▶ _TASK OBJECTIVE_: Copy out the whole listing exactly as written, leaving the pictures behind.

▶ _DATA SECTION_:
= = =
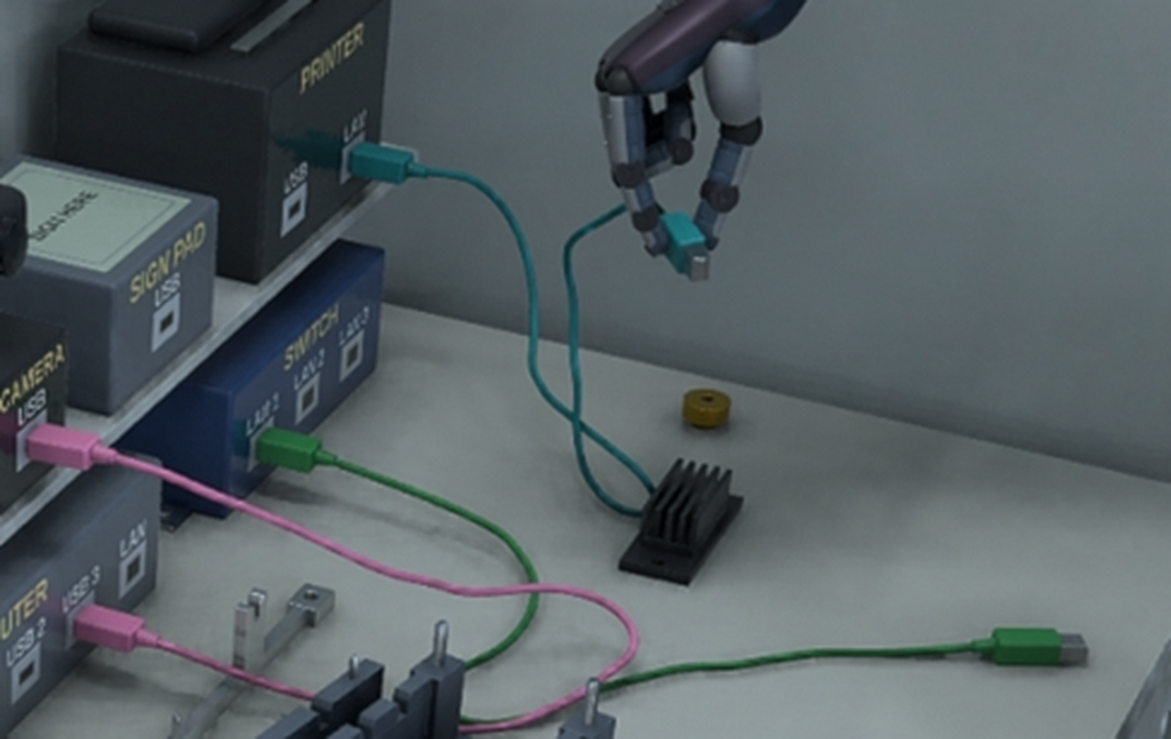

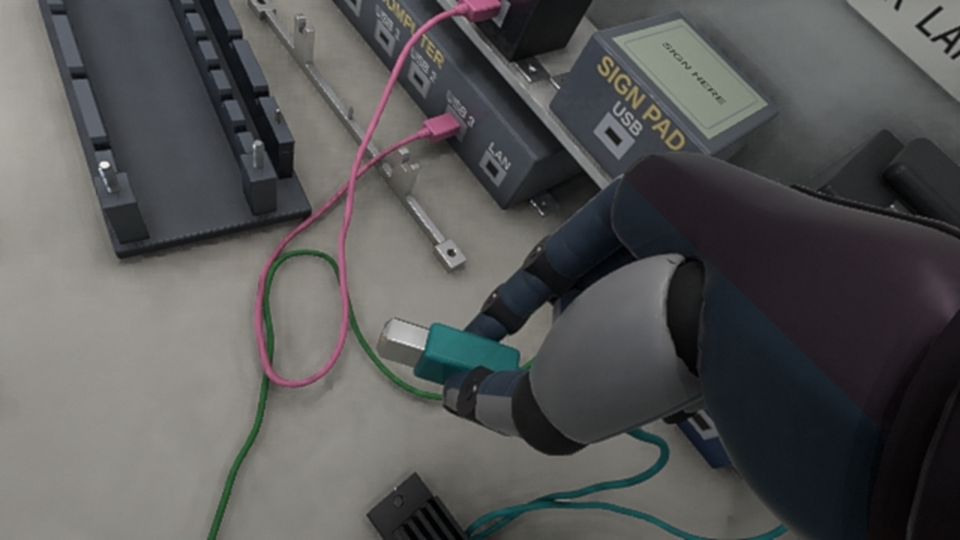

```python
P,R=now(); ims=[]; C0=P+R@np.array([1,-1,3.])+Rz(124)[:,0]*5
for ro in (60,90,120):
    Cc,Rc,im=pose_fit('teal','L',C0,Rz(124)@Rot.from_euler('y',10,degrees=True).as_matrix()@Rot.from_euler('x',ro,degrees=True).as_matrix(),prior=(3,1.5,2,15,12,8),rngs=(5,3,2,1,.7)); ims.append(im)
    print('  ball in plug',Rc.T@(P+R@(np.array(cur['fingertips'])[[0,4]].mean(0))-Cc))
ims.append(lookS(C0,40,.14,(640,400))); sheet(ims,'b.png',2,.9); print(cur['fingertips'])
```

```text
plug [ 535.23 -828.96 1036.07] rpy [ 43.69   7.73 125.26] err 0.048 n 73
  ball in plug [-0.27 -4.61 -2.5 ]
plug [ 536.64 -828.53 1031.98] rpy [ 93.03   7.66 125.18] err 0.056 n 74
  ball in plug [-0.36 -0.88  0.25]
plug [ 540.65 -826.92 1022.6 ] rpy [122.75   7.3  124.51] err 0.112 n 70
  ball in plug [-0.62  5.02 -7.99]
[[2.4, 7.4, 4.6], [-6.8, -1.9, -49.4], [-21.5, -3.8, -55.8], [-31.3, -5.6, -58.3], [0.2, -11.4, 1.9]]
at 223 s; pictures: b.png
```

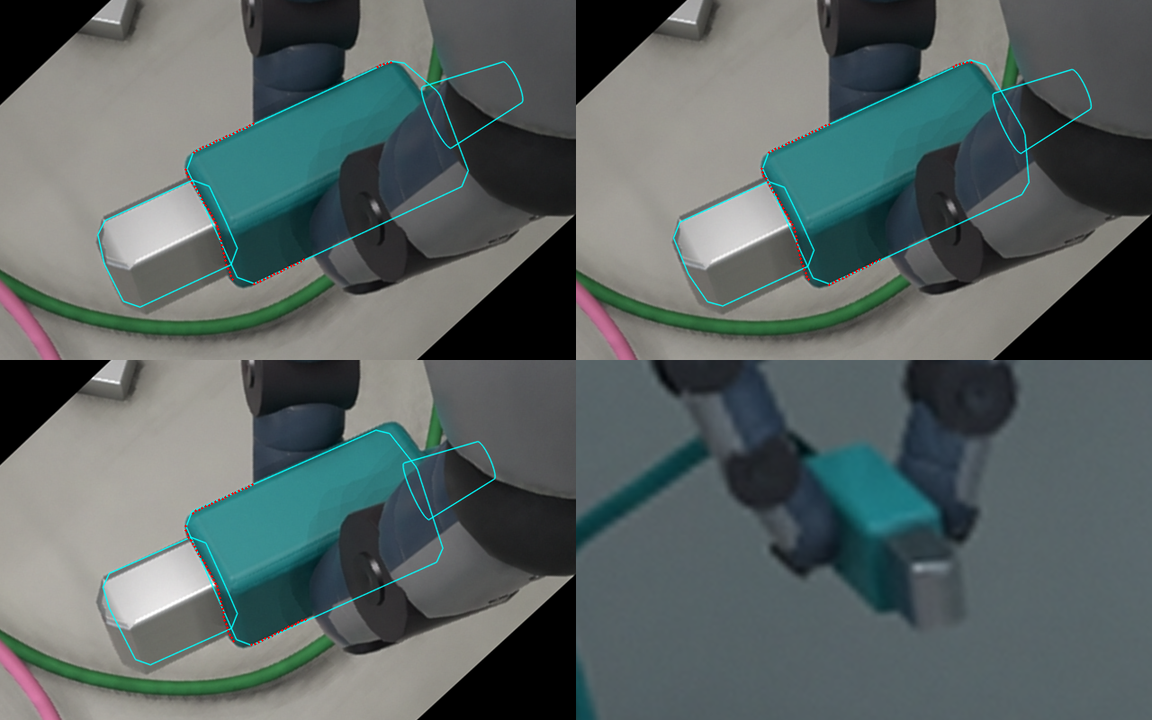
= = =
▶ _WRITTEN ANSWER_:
```python
P,R=now(); ims=[]; C0=P+R@np.array([1,-1,3.])+Rz(124)[:,0]*5
for ro in (60,90,120):
    Cc,Rc,im=pose_fit('teal','L',C0,Rz(124)@Rot.from_euler('y',10,degrees=True).as_matrix()@Rot.from_euler('x',ro,degrees=True).as_matrix(),prior=(3,1.5,2,15,12,8),rngs=(5,3,2,1,.7)); ims.append(im)
    print('  ball in plug',Rc.T@(P+R@(np.array(cur['fingertips'])[[0,4]].mean(0))-Cc))
ims.append(lookS(C0,40,.14,(640,400))); sheet(ims,'b.png',2,.9); print(cur['fingertips'])
```

```text
plug [ 535.23 -828.96 1036.07] rpy [ 43.69   7.73 125.26] err 0.048 n 73
  ball in plug [-0.27 -4.61 -2.5 ]
plug [ 536.64 -828.53 1031.98] rpy [ 93.03   7.66 125.18] err 0.056 n 74
  ball in plug [-0.36 -0.88  0.25]
plug [ 540.65 -826.92 1022.6 ] rpy [122.75   7.3  124.51] err 0.112 n 70
  ball in plug [-0.62  5.02 -7.99]
[[2.4, 7.4, 4.6], [-6.8, -1.9, -49.4], [-21.5, -3.8, -55.8], [-31.3, -5.6, -58.3], [0.2, -11.4, 1.9]]
at 223 s; pictures: b.png
```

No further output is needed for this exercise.